I’ve discovered a fundamental truth: when I step into a bookstore or a craft store, I’m going to walk out with a full shopping bag.
This used to only be the case with bookstores (and is the biggest reason I avoid them whenever possible). But I’ve developed a hardcore yarn addiction this pas year. That combined with my inability to pass up a good clearance deal adds up to T-R-O-U-B-L-E whenever I’m within eyesight of a Michaels or AC Moore.
Let me put it in perspective: I have a yarn trunk. Not a yarn bag or a yarn box. I have an old-used-for-traveling-pre-suitcases trunk filled from bottom to top with yarn pretty much all bought on clearance.
What sparked this yarn addiction? I began knitting baby blankets.
There are no babies in the near future for me, and I don’t know anyone currently pregnant. The best I can figure is that I decided knitting a blanket for a baby was a good jumping off point for figuring out how to knit a full-sized blanket. And since blanket patterns typically require several hundred feet or more of yarn… well, that’s how I ended up with a yarn trunk.
I’ve branched out in terms of knitting patterns on Pinterest and Ravelry. I’ve made a stuffed polar bear, fingerless gloves, coffee cup sleeves, and even a poncho in addition to blankets.
One particular hat pattern has been my go-to of late. It’s a winter hat that’s just a simple garter stitch. Translation: I mindlessly knit while watching Netflix and not f-up the pattern. Plus even if I pick up the project for five minutes here and there, I can usually finish a hat per week. (Double plus: each hat uses up half a big skein of yarn, making room for new yarn faster.)

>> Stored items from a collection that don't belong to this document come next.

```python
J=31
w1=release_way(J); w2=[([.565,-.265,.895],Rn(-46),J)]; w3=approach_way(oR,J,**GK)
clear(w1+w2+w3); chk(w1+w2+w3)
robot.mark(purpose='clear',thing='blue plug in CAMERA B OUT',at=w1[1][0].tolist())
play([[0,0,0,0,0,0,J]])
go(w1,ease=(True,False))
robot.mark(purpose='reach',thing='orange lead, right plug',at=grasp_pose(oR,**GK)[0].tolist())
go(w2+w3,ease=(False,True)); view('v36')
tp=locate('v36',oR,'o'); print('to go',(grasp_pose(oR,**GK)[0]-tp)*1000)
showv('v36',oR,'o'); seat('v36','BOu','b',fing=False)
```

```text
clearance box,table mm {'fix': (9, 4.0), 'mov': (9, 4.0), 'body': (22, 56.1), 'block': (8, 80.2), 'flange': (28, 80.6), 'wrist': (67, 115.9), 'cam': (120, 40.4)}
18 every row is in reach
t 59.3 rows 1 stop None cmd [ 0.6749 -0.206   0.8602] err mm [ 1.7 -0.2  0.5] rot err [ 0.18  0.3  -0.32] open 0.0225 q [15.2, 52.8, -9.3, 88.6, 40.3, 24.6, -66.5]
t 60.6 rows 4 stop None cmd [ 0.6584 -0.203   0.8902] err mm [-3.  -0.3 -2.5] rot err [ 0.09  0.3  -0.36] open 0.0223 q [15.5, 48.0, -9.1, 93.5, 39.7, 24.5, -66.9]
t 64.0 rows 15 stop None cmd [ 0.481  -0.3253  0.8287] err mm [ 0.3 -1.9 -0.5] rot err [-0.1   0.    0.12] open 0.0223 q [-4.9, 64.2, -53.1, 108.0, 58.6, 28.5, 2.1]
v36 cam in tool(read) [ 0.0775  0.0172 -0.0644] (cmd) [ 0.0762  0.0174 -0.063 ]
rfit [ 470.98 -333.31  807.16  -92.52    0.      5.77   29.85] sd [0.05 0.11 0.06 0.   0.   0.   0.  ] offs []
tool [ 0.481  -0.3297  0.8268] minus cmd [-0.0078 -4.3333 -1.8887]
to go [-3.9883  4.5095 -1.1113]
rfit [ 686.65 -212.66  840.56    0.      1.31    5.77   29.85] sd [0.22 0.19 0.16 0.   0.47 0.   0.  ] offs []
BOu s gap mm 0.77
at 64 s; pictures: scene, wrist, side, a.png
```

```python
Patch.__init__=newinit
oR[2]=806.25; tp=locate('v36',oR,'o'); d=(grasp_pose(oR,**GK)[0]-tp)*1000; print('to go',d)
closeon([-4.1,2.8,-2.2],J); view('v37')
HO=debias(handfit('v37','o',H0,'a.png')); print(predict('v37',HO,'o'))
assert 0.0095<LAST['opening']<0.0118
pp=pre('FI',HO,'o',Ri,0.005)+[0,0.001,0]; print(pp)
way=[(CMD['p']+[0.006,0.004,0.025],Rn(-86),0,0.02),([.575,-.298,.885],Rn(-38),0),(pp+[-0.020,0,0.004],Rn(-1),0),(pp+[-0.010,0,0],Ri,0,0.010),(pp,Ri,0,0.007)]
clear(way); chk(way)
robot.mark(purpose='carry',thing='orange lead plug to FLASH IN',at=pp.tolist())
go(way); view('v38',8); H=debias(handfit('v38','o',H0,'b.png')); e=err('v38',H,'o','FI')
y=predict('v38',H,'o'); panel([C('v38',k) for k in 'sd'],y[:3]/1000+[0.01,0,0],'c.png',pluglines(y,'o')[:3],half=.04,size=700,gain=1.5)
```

The hats are pretty thick and will hold up in a good chill. So my first thought was to gift them to friends back in Massachusetts, but they already own more winter hats than they know what to do with. I know I sure did.
North Carolina doesn’t get as cold as Massachusetts and gets only a small fraction of the snow. Yet people still need winter hats. So why not give them to charity?
I set myself a goal: knit five hats by December to donate to a local shelter. That goal is getting revised to ten since it’s August and I’m already on hat number four. I may decide to revise that goal again in the fall depending on how much time I spend mindlessly knitting.
Whether I produce more than ten hats or not, I know two things for certain: people who need warm hats will get them this winter, and I’m going to have so much room for clearance yarn.